On the Life, Death, and Shameful Maligning of Jill Bennett by John Osborne

Jill Bennett 
(as Aunt Pen in The Nanny, 1965)
Jill Bennett (1931-1990) was a British actress and - to her great misfortune - the fourth wife of overrated playwright John Osborne. 
Although born overseas (in Penang), Bennett was educated at an independent girls' boarding school in Surrey and trained as an actress at RADA. She made her stage début in 1949 at the Shakespeare Memorial Theatre in Stratford upon Avon. Her first movie role followed two years later; a murdered showgirl in The Long Dark Hall (1951). 
Bennett went on to build a long and successful career on stage, film and TV. I remember her best as sexy Aunt Pen, in the Hammer horror classic The Nanny (1965), and as Jacoba Brink, a Soviet figure skater hired to train Bibi Dahl (played by Lynn Holly-Johnson), in the 1981 Bond film For Your Eyes Only
Her final film performance was as Mrs. Lyle in The Sheltering Sky (1990). She died - by suicide [1] - in October of that year, aged 58, having long suffered from depression which was in no small degree triggered and intensified by her disastrous ten-year marriage to Osborne (1968-1978).    

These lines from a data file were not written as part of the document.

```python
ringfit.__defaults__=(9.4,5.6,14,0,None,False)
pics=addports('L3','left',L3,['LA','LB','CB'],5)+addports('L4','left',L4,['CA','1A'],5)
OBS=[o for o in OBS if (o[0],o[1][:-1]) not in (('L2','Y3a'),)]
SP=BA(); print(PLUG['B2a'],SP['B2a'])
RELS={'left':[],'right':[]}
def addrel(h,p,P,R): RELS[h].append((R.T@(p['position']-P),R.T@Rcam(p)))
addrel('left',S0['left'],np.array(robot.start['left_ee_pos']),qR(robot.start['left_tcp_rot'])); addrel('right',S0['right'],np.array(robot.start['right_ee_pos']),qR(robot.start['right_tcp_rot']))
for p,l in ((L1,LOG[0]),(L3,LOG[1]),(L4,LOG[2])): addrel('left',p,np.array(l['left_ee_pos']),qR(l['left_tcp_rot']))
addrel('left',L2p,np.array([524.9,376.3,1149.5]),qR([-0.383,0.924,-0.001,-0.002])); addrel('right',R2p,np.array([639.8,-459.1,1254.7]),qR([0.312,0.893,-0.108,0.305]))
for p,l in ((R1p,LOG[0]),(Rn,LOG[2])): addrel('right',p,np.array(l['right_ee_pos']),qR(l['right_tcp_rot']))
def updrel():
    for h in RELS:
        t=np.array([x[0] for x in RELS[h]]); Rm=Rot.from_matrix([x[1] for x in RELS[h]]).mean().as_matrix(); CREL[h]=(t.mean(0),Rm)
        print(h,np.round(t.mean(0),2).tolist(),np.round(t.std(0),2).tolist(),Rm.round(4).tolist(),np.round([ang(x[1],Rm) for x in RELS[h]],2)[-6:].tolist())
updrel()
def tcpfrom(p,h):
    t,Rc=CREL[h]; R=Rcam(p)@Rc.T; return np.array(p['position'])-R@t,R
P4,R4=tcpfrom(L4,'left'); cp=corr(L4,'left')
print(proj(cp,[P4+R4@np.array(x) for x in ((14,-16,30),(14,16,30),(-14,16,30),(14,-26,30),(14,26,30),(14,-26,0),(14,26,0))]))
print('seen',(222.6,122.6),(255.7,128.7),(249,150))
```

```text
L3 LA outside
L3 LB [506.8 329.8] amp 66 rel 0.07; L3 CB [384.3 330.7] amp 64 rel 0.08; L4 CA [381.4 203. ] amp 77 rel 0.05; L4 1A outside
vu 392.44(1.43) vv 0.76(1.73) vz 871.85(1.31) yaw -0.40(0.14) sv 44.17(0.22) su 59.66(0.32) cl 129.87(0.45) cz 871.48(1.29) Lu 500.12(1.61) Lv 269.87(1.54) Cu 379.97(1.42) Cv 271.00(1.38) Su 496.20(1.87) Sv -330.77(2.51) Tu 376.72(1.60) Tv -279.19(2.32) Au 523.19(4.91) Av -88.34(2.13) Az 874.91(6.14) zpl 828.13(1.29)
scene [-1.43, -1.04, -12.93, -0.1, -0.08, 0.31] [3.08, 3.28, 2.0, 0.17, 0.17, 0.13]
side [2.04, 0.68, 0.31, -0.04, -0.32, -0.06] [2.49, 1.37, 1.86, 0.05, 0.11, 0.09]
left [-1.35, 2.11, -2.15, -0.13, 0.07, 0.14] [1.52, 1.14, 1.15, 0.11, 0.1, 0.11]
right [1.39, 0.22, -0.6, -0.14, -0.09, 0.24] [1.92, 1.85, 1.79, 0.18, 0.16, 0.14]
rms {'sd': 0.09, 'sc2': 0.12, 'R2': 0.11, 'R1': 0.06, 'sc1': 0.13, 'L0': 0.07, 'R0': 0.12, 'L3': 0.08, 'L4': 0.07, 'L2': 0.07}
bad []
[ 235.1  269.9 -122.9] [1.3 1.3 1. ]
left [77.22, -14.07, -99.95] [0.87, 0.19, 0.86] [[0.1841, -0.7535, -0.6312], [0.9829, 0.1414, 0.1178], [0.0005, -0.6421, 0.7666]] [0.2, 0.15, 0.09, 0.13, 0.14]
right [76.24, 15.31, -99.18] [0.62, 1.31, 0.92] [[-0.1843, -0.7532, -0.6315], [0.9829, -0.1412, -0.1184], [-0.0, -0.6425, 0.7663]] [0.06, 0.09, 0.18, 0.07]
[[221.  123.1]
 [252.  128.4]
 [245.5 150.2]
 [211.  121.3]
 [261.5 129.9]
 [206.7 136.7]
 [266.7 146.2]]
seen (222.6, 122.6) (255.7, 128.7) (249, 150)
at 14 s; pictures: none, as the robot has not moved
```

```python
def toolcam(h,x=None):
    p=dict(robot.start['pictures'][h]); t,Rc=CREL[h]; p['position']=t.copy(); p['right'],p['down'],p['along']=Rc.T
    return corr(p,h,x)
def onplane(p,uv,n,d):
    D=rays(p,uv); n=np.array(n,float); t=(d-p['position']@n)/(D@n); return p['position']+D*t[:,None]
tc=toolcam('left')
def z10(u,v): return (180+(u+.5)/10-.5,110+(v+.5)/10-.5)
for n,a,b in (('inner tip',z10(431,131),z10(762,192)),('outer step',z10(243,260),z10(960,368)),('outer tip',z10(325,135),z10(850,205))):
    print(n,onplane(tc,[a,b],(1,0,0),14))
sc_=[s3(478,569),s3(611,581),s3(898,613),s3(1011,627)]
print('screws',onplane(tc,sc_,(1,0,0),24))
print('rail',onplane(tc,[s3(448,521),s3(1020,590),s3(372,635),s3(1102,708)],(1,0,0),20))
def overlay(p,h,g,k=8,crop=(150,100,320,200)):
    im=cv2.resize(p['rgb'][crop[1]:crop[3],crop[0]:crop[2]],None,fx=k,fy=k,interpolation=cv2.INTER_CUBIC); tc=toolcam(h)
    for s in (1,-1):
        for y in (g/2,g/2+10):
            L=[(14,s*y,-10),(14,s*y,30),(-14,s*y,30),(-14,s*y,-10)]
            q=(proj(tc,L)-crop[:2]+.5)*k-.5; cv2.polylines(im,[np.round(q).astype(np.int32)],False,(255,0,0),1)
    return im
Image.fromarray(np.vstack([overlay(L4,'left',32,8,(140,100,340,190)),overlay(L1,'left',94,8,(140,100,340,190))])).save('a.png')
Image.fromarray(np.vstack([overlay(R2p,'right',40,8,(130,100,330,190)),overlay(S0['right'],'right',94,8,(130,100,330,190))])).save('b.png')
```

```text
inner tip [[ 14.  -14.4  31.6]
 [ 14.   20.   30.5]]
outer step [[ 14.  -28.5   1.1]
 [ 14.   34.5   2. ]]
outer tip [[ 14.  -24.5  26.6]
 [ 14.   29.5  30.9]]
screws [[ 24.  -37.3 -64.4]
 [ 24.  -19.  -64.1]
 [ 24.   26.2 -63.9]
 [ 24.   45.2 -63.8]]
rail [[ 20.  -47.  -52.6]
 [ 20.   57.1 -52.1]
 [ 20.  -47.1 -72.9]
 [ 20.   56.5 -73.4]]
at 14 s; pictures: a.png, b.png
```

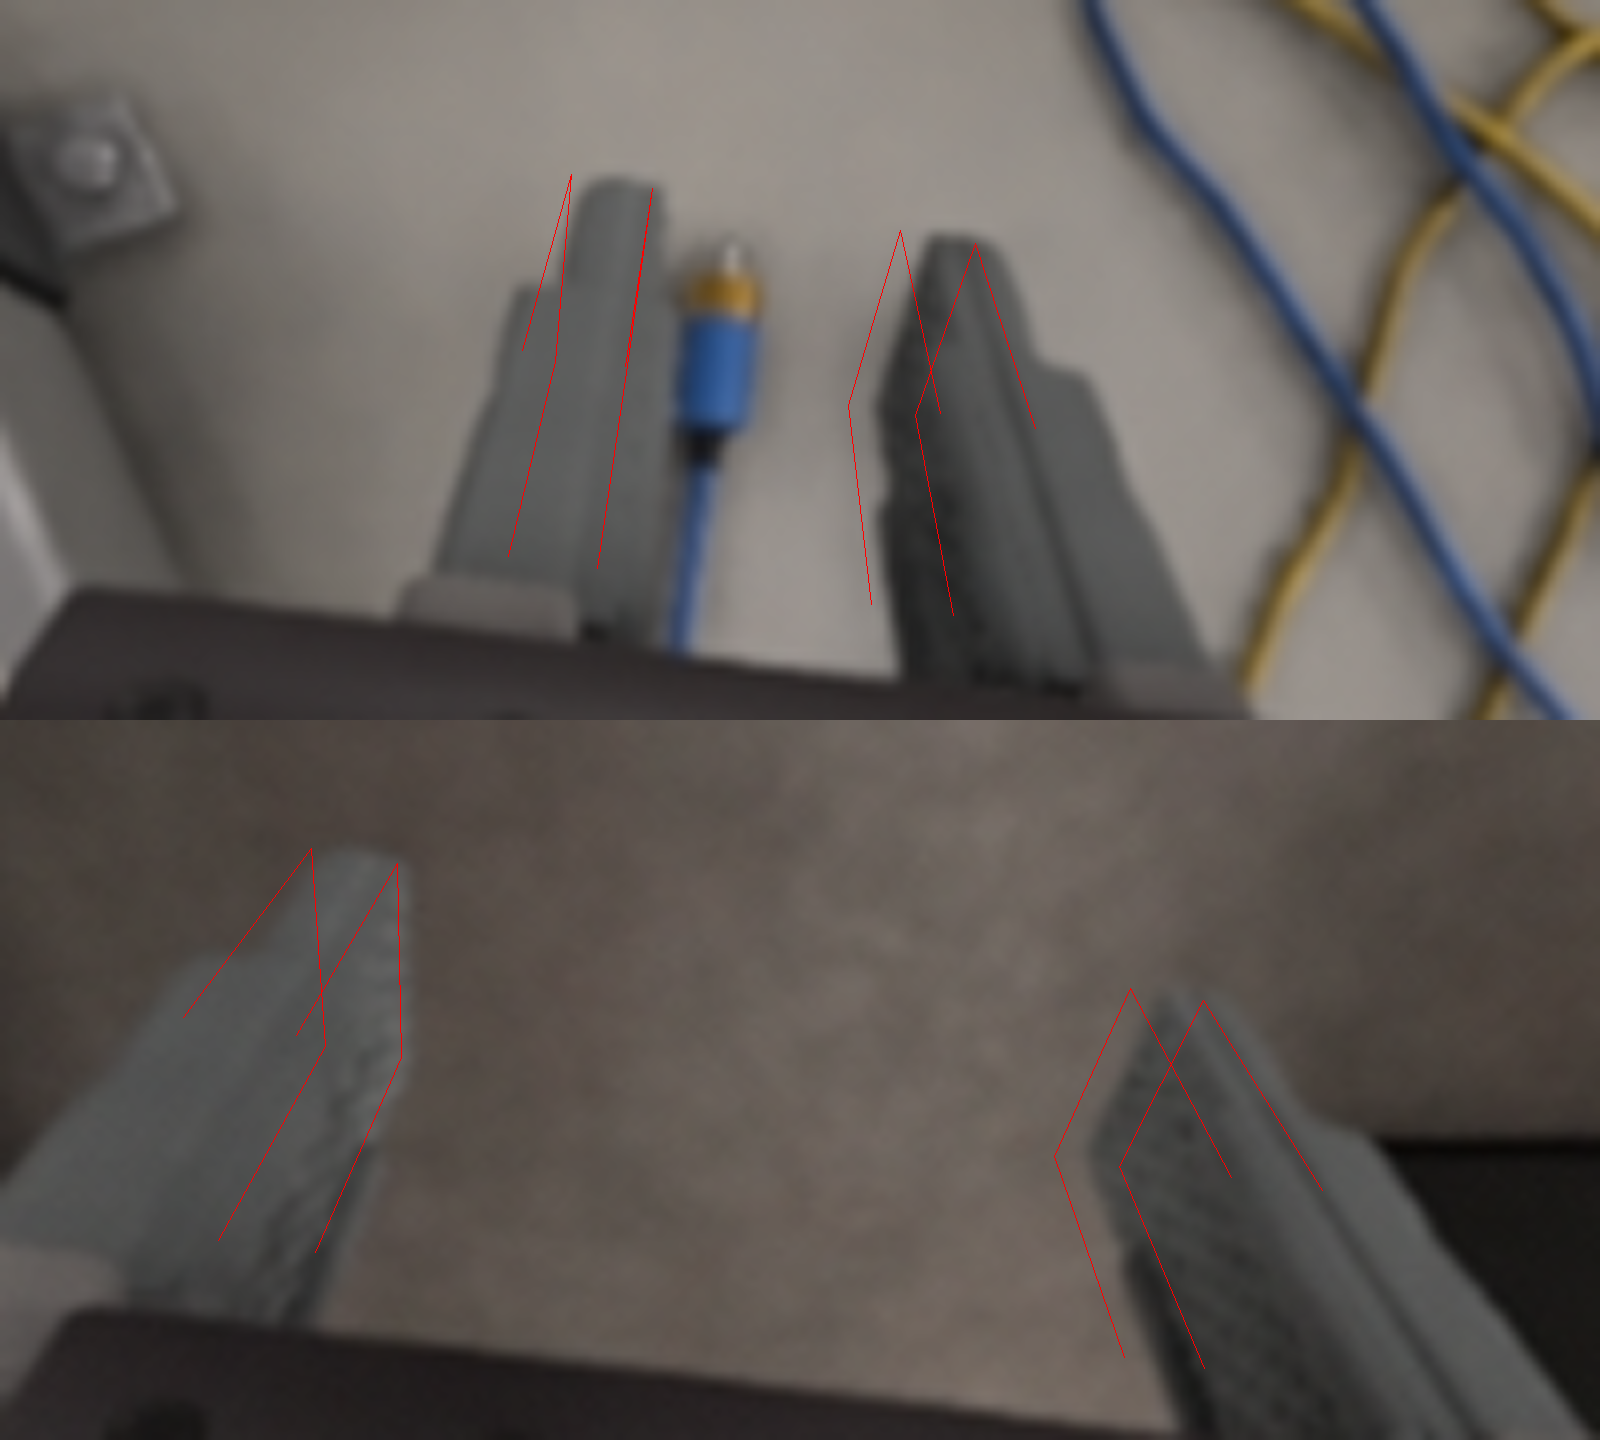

The latter, who was subject during Bennett's lifetime to a restraining order which prevented him from writing about her or their marriage, immediately wrote a scurrilous chapter about his ex-wife as an addition to the second volume of his autobiography. The chapter, in which he rejoiced at her death, rightly caused controversy; this wasn't simply looking back in anger by a bitter old man, this was a vile display of toxic masculinity.  
Bennett undoubtedly had her faults: maybe, as Osborne claimed, everything about her life had been a pernicious confection and sham. It's true also that she dished out many vicious insults of her own directed towards her husband; publicly mocking his impotence and deriding him as a closeted homosexual, for example. 
But, even if all's fair in love and war, you don't need to speak spitefully of the dead and show open contempt for a woman who has taken her own life; describing her suicide, for example, as a tawdry piece of theatricality, if "one of the few original or spontaneous gestures in her loveless life" [2].
Nor do you need to add that your only regret is not being able to look upon her open coffin and shit upon the corpse. This doesn't make you a transgressive author who should be celebrated for the brutal violence of their language. It just makes you a prick ...
[1] Bennett took an overdose of quinalbarbitone (or secobarbital as it is known in the United States).    
[2] John Osborne, Almost a Gentleman: An Autobiography, (Faber and Faber, 1991), p. 259.  

Musical bonus: In 1992, Bennett's ashes - along with those of her friend, the actress Rachel Roberts (who also died by suicide, in 1980) - were scattered by the film and theatre director Lindsay Anderson on the River Thames, while musician Alan Price sang the Leiber and Stoller song Is That All There Is?